Do what the Japanese used to do in the 50’s and name the bottling plant “Snowy”

June 3, 2016 10:45 pm

What other falsehoods are environmental activists like Tim Flannery and complicit media – ABC, Fairfax, BBC, CNN etc etc, willing to spread in order to push their ever-dangerous global warming agenda?
I say dangerous, as this particular incident of blatant climate change alarmism endagers Australia’s international reputation, especially its tourist industry and the livelihoods of the good people who are employed in the region.
Who will be made accountable or held responsible for the blatant lies, exaggeration of data and wreckless alarmism?

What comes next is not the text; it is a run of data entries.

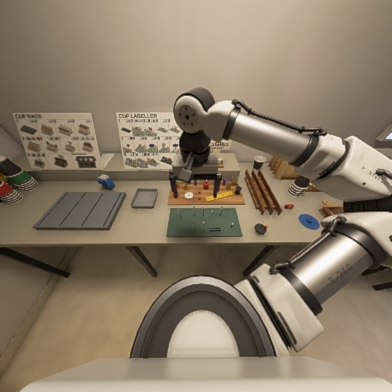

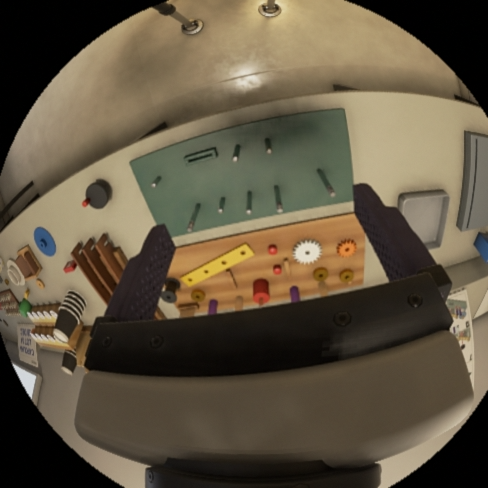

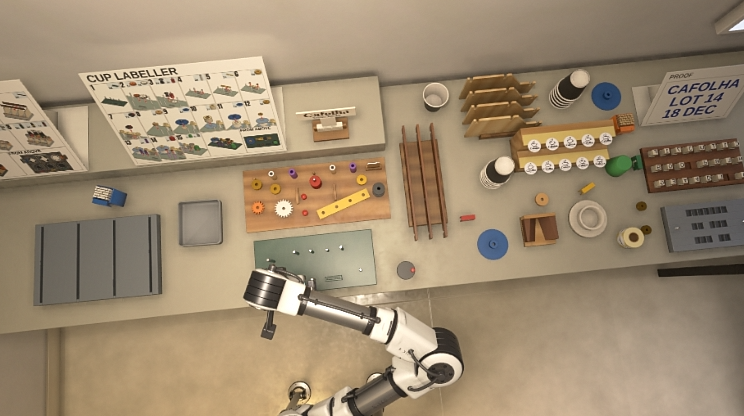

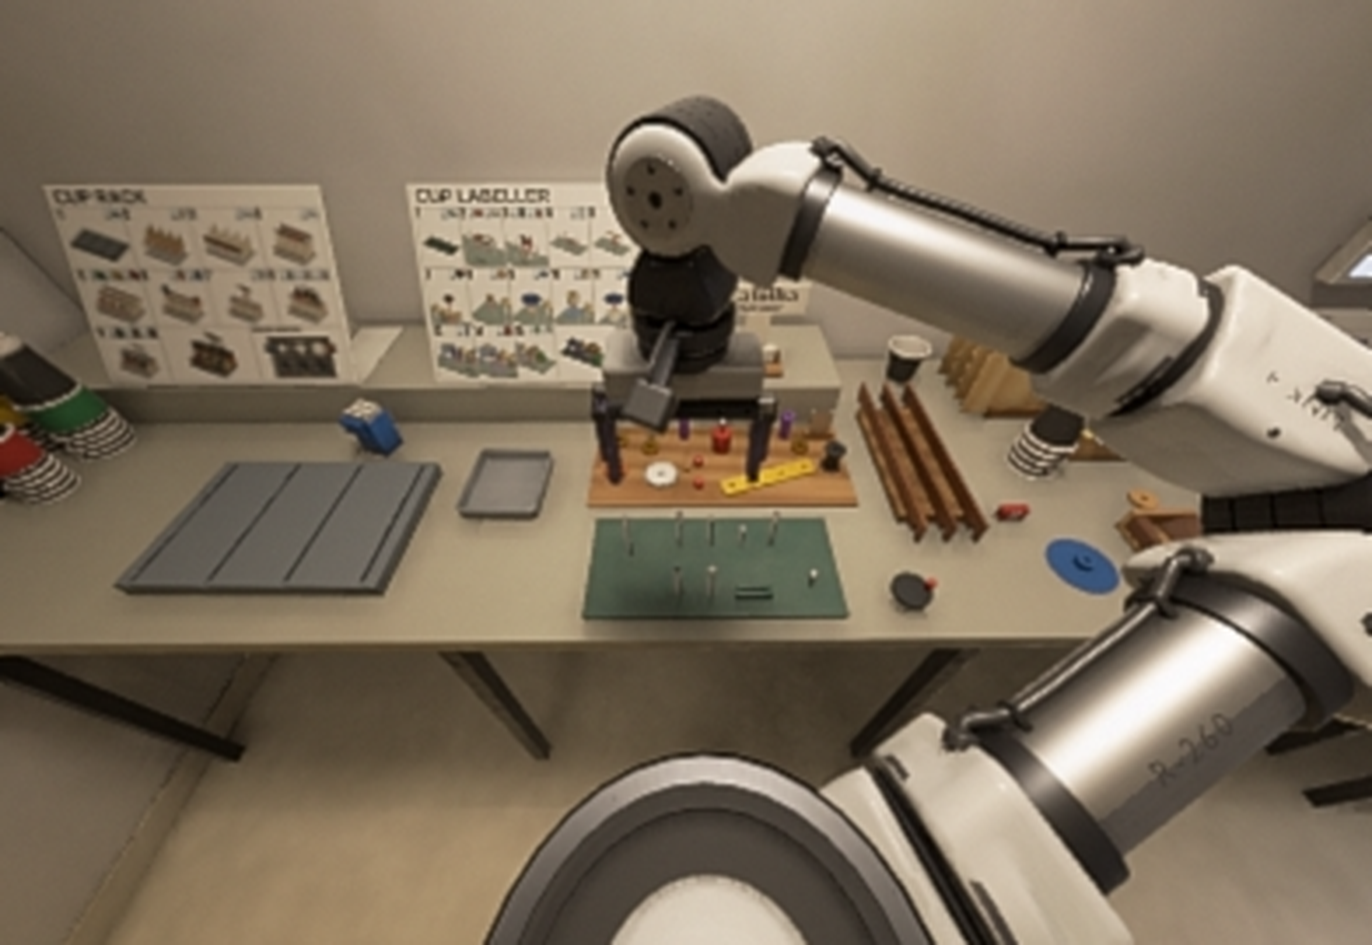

No one, of course. Because again, the worst any Reef or climate change alarmist can ever be accused of is an excess of virtue, in order to “Save the planet”.

RoHa
June 3, 2016 10:50 pm

Has anyone ever actually shown that “climate change” is the cause for coral bleaching?

ironicman
Reply to  RoHa
June 4, 2016 1:16 am

There have been whispers that coral bleaching never happened before the end of last century and has grown progressively worse since.
In fact, think El Nino and Madden Julian Oscillation (MJO) as the root cause, neither have anything to do with industrial CO2.
http://astroclimateconnection.blogspot.com.au/2016/05/moderate-to-strong-el-nino-events-are.html

noaaprogrammer
Reply to  ironicman
June 4, 2016 8:44 am

The bleaching of coral correlates with the increase in the use of bleaches in commercial and household laundries. Let’s ban all chemical bleaches!

Reply to  RoHa
June 4, 2016 4:34 am

Well RoHa, when you consider that before 1950 almost nobody spent much time looking at coral, ther couldn’t have been may folks even concerned about it.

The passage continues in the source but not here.